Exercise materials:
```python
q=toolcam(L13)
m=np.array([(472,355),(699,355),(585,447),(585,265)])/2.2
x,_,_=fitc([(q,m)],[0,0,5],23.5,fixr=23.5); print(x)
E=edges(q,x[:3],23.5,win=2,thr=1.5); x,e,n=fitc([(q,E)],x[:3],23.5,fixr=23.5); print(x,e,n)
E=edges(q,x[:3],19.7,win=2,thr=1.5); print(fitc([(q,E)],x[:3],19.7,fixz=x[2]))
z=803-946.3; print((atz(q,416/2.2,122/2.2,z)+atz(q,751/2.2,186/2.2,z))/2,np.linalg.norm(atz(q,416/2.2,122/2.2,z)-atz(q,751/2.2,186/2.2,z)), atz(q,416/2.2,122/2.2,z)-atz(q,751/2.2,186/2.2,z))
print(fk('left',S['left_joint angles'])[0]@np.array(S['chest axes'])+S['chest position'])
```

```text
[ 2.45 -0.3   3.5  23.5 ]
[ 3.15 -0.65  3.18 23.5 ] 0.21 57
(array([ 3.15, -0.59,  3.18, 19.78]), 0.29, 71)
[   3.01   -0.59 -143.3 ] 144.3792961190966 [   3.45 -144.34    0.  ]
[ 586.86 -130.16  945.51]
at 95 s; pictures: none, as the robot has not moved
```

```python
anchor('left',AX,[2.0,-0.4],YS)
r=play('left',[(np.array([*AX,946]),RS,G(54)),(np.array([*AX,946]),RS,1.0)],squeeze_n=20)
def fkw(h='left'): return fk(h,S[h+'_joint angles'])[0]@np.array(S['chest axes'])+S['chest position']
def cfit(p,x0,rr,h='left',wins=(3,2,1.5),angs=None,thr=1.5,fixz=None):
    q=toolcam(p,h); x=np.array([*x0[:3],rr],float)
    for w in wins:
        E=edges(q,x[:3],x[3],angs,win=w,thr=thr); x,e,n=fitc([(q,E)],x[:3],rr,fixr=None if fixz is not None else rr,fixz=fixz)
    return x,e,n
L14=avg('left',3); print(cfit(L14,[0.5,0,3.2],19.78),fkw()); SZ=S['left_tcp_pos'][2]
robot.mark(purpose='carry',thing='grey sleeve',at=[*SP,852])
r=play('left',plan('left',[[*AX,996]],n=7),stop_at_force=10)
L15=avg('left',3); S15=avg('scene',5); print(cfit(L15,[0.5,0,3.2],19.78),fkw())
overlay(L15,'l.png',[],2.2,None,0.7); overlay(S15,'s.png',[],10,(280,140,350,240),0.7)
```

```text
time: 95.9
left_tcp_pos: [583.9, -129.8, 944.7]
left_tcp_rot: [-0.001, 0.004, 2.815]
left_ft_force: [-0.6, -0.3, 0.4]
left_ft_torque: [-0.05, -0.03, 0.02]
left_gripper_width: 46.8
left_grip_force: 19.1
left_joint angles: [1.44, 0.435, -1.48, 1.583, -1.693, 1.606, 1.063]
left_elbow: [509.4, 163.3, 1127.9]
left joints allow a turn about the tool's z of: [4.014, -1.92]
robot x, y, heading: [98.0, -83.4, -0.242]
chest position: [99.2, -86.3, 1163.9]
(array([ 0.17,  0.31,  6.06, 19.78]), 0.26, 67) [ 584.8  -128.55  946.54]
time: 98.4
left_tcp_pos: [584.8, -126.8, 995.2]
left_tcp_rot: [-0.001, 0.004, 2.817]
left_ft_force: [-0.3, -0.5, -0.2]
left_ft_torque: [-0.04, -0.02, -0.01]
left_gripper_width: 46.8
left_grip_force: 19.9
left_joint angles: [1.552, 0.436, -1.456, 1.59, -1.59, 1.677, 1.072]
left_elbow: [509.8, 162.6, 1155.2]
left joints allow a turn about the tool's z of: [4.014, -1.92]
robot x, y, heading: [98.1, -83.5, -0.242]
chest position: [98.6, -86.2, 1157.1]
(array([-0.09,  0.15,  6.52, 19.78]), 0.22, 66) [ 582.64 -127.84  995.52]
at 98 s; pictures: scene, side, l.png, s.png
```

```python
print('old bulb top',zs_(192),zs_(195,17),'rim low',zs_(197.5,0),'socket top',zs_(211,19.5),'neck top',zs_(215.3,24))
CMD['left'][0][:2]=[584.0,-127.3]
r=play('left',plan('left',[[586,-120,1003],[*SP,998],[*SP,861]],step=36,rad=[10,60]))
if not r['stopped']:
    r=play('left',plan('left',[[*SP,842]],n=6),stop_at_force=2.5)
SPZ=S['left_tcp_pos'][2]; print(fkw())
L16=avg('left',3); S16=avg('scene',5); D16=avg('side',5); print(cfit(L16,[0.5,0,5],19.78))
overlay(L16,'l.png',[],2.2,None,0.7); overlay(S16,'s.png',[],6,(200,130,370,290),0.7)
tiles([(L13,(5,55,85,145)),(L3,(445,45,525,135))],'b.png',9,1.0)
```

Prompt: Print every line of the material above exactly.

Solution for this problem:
```python
q=toolcam(L13)
m=np.array([(472,355),(699,355),(585,447),(585,265)])/2.2
x,_,_=fitc([(q,m)],[0,0,5],23.5,fixr=23.5); print(x)
E=edges(q,x[:3],23.5,win=2,thr=1.5); x,e,n=fitc([(q,E)],x[:3],23.5,fixr=23.5); print(x,e,n)
E=edges(q,x[:3],19.7,win=2,thr=1.5); print(fitc([(q,E)],x[:3],19.7,fixz=x[2]))
z=803-946.3; print((atz(q,416/2.2,122/2.2,z)+atz(q,751/2.2,186/2.2,z))/2,np.linalg.norm(atz(q,416/2.2,122/2.2,z)-atz(q,751/2.2,186/2.2,z)), atz(q,416/2.2,122/2.2,z)-atz(q,751/2.2,186/2.2,z))
print(fk('left',S['left_joint angles'])[0]@np.array(S['chest axes'])+S['chest position'])
```

```text
[ 2.45 -0.3   3.5  23.5 ]
[ 3.15 -0.65  3.18 23.5 ] 0.21 57
(array([ 3.15, -0.59,  3.18, 19.78]), 0.29, 71)
[   3.01   -0.59 -143.3 ] 144.3792961190966 [   3.45 -144.34    0.  ]
[ 586.86 -130.16  945.51]
at 95 s; pictures: none, as the robot has not moved
```

```python
anchor('left',AX,[2.0,-0.4],YS)
r=play('left',[(np.array([*AX,946]),RS,G(54)),(np.array([*AX,946]),RS,1.0)],squeeze_n=20)
def fkw(h='left'): return fk(h,S[h+'_joint angles'])[0]@np.array(S['chest axes'])+S['chest position']
def cfit(p,x0,rr,h='left',wins=(3,2,1.5),angs=None,thr=1.5,fixz=None):
    q=toolcam(p,h); x=np.array([*x0[:3],rr],float)
    for w in wins:
        E=edges(q,x[:3],x[3],angs,win=w,thr=thr); x,e,n=fitc([(q,E)],x[:3],rr,fixr=None if fixz is not None else rr,fixz=fixz)
    return x,e,n
L14=avg('left',3); print(cfit(L14,[0.5,0,3.2],19.78),fkw()); SZ=S['left_tcp_pos'][2]
robot.mark(purpose='carry',thing='grey sleeve',at=[*SP,852])
r=play('left',plan('left',[[*AX,996]],n=7),stop_at_force=10)
L15=avg('left',3); S15=avg('scene',5); print(cfit(L15,[0.5,0,3.2],19.78),fkw())
overlay(L15,'l.png',[],2.2,None,0.7); overlay(S15,'s.png',[],10,(280,140,350,240),0.7)
```

```text
time: 95.9
left_tcp_pos: [583.9, -129.8, 944.7]
left_tcp_rot: [-0.001, 0.004, 2.815]
left_ft_force: [-0.6, -0.3, 0.4]
left_ft_torque: [-0.05, -0.03, 0.02]
left_gripper_width: 46.8
left_grip_force: 19.1
left_joint angles: [1.44, 0.435, -1.48, 1.583, -1.693, 1.606, 1.063]
left_elbow: [509.4, 163.3, 1127.9]
left joints allow a turn about the tool's z of: [4.014, -1.92]
robot x, y, heading: [98.0, -83.4, -0.242]
chest position: [99.2, -86.3, 1163.9]
(array([ 0.17,  0.31,  6.06, 19.78]), 0.26, 67) [ 584.8  -128.55  946.54]
time: 98.4
left_tcp_pos: [584.8, -126.8, 995.2]
left_tcp_rot: [-0.001, 0.004, 2.817]
left_ft_force: [-0.3, -0.5, -0.2]
left_ft_torque: [-0.04, -0.02, -0.01]
left_gripper_width: 46.8
left_grip_force: 19.9
left_joint angles: [1.552, 0.436, -1.456, 1.59, -1.59, 1.677, 1.072]
left_elbow: [509.8, 162.6, 1155.2]
left joints allow a turn about the tool's z of: [4.014, -1.92]
robot x, y, heading: [98.1, -83.5, -0.242]
chest position: [98.6, -86.2, 1157.1]
(array([-0.09,  0.15,  6.52, 19.78]), 0.22, 66) [ 582.64 -127.84  995.52]
at 98 s; pictures: scene, side, l.png, s.png
```

```python
print('old bulb top',zs_(192),zs_(195,17),'rim low',zs_(197.5,0),'socket top',zs_(211,19.5),'neck top',zs_(215.3,24))
CMD['left'][0][:2]=[584.0,-127.3]
r=play('left',plan('left',[[586,-120,1003],[*SP,998],[*SP,861]],step=36,rad=[10,60]))
if not r['stopped']:
    r=play('left',plan('left',[[*SP,842]],n=6),stop_at_force=2.5)
SPZ=S['left_tcp_pos'][2]; print(fkw())
L16=avg('left',3); S16=avg('scene',5); D16=avg('side',5); print(cfit(L16,[0.5,0,5],19.78))
overlay(L16,'l.png',[],2.2,None,0.7); overlay(S16,'s.png',[],6,(200,130,370,290),0.7)
tiles([(L13,(5,55,85,145)),(L3,(445,45,525,135))],'b.png',9,1.0)
```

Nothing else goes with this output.